Wednesday, March 14, 2012

Learning # 2 - Gather around Jesus .. cast our lives on Jesus ... and see what happens!

The best piece of advice I got before taking this job was from the Rev. Dan Handschy, rector of Church of the Advent in Crestwood. I asked him how he ran a vestry meeting. And Dan told me that when he sits at the vestry table or any other table in the Advent community, it is an extension of him standing at the Eucharistic table. His role is always the same.

It is to gather people around the presence of Christ.

Lead everyone in laying our lives on the table with Christ.

Lead everyone in asking that great question I learned from Donald Schell “What do you notice?”

Lead everyone in joining the Spirit in playing with what is on that table and being a part of new life being created.

And then all be sent out into the world to live this new life in amazing ways (that's the deacon's job).

That's our job as priests. That's my job as Dean of Christ Church Cathedral. To gather people around the presence of Christ – around the hope – and to reject the pressures of hubris and fear as priests to define exactly what it looks like. That’s for the whole community to discover together.

The Rev. Dr. Susanna Singer said in her talk at Gathering of Leaders that the theological opposite of hope is not fear but certainty. What a critical insight. In this post-expert era, we need to resist the temptation to tell our communities absolutely certainties that give them only the options of lining up with us or against us.

We gather around what we hope is the presence of Christ ... keep the attention trained on Christ ... don’t let the gaze shift from Christ ... and then watch what happens.

Daniel Simons (my friend and colleague group member at Trinity, Wall Street) said something like this to me a couple years ago. That what was really emerging about an emerging church is not flashy liturgy or some other thing out of a bag of tricks in the Emerging Church Industrial Complex but a new/old way of being priest that is about us getting back to our central role of presiding at the table.
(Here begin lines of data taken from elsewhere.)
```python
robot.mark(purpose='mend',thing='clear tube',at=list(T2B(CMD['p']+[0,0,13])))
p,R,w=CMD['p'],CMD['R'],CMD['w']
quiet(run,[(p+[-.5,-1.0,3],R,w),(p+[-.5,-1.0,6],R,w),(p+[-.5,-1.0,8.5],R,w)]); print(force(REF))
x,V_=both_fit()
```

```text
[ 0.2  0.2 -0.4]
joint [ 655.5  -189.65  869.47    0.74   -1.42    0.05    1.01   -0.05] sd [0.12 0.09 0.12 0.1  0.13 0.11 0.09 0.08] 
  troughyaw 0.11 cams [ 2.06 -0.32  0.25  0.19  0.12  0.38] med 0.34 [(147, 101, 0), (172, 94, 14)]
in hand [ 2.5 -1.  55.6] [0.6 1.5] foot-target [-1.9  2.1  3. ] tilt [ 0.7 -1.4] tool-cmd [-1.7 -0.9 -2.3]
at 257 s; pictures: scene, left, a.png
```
Of gathering around the presence of Christ.

What that looks like at Christ Church Cathedral is that we are working together - first as a Chapter and then beyond. We brought in an excellent consultant, Jane Klieve – ‘cause I don’t know how to do this stuff nearly as well as she does – we brought her in to work with all of us on building structures of shared leadership. And now we have started a process as a chapter – fairly standard organizational stuff – of figuring out what our shared, core values are. Which is another way of saying “what is it that we believe Jesus dreams for us to love and be.” And we’re figuring out how to involve not just the congregation but the diocese and even the city in that conversation.

We are being an incubator for ministries like Magdalene St. Louis that involve us gathering the diocese and the city around something we think might be Christ ... encouraging people to lay their lives on the table with Christ ... and seeing what happens.
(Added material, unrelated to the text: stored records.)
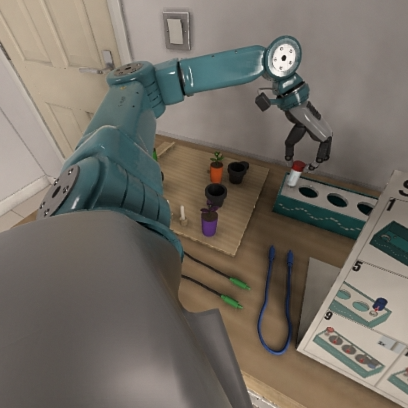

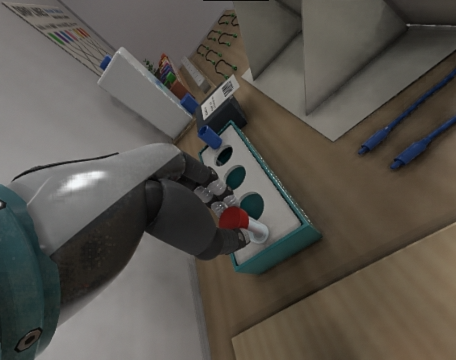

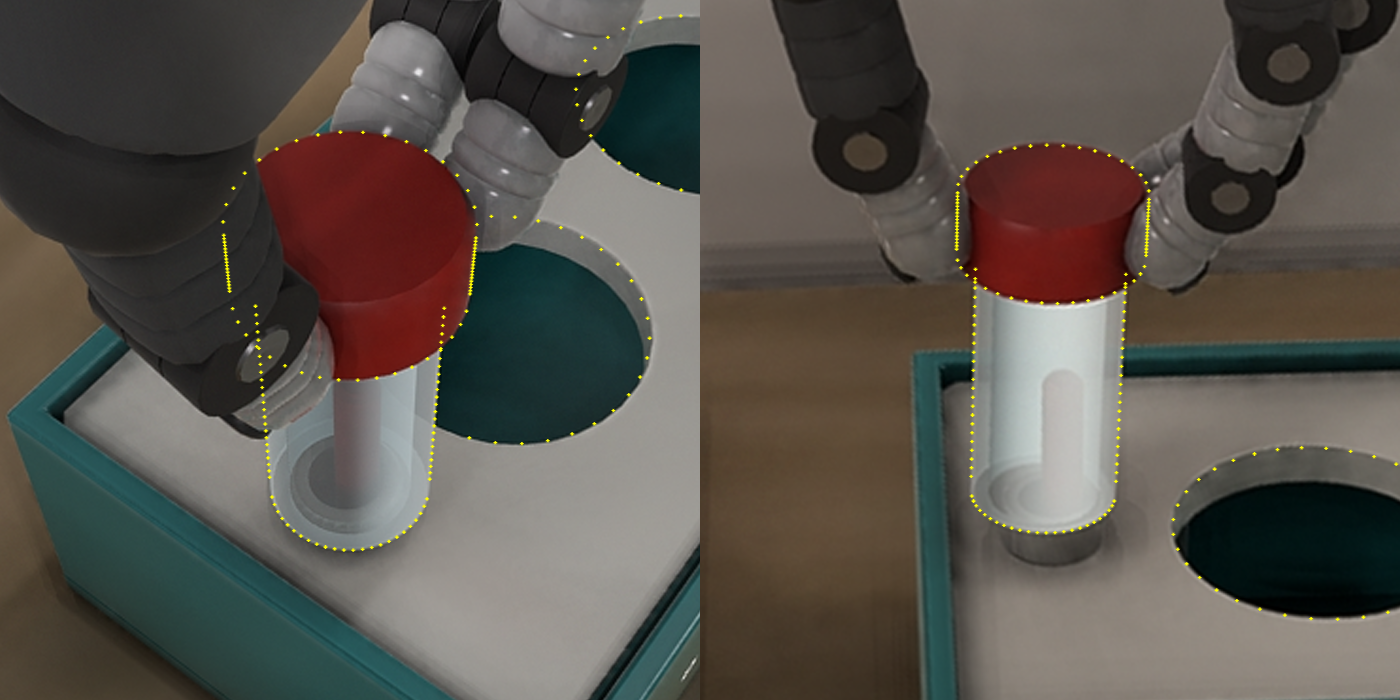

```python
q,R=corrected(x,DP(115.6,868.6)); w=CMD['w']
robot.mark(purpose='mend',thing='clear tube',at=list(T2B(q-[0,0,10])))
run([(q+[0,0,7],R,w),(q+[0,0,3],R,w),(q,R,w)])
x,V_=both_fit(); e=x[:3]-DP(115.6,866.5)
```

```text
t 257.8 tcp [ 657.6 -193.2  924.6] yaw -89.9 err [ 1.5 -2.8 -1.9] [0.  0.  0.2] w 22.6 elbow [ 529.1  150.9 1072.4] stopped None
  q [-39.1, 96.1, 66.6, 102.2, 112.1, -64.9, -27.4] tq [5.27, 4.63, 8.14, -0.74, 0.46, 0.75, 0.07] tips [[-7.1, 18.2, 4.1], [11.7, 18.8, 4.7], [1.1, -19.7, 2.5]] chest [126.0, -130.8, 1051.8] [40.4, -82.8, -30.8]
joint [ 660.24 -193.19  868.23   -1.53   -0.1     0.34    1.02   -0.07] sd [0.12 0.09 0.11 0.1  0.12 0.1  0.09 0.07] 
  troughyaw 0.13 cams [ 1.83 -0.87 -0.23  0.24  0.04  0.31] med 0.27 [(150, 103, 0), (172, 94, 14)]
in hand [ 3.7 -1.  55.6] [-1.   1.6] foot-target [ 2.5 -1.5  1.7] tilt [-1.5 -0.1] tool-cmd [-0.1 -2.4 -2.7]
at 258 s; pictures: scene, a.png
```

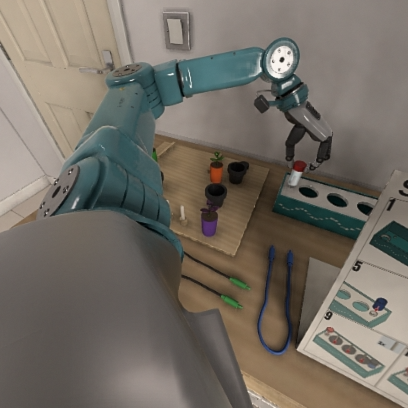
And you know what we're discovering? It's fun!  When we start asking the question "Is this Jesus?"really fun, joyful things happen.

Why is this important for Christ Church Cathedral?

Because it's opening up wonderful new ways of being the Body of Christ for us. Here's an example:

Sandy Coburn (one of our diocesan reps from St. Michael and St. George)heard about this artist named Stuart Morse who gathers diverse groups of kids together to create beautiful urban murals. Wow -- gathering diverse groups of kids to create beauty. That could be Jesus! So she brought the idea to us and tomorrow at Chapter, Stuart will make a presentation about gathering a large, diverse group of youth to do a giant gothic urban mural on the BTM that tells the story of the mission and ministry of Christ Church Cathedral.

Will it end up happening? Well .. we'll see. But if it does, it won't be because THE DEAN said "make it so" but because we looked at something and said "that looks enough like Jesus that we're willing to put our lives into this."And we'll see what happens.

What fun!

What do you think?

What do you think about the way I've described the role of the priest? What is exciting for you about this way of being church? What is challenging or scary? What can we all do to better center ourselves on Christ and continually ask ourselves "what do we notice?"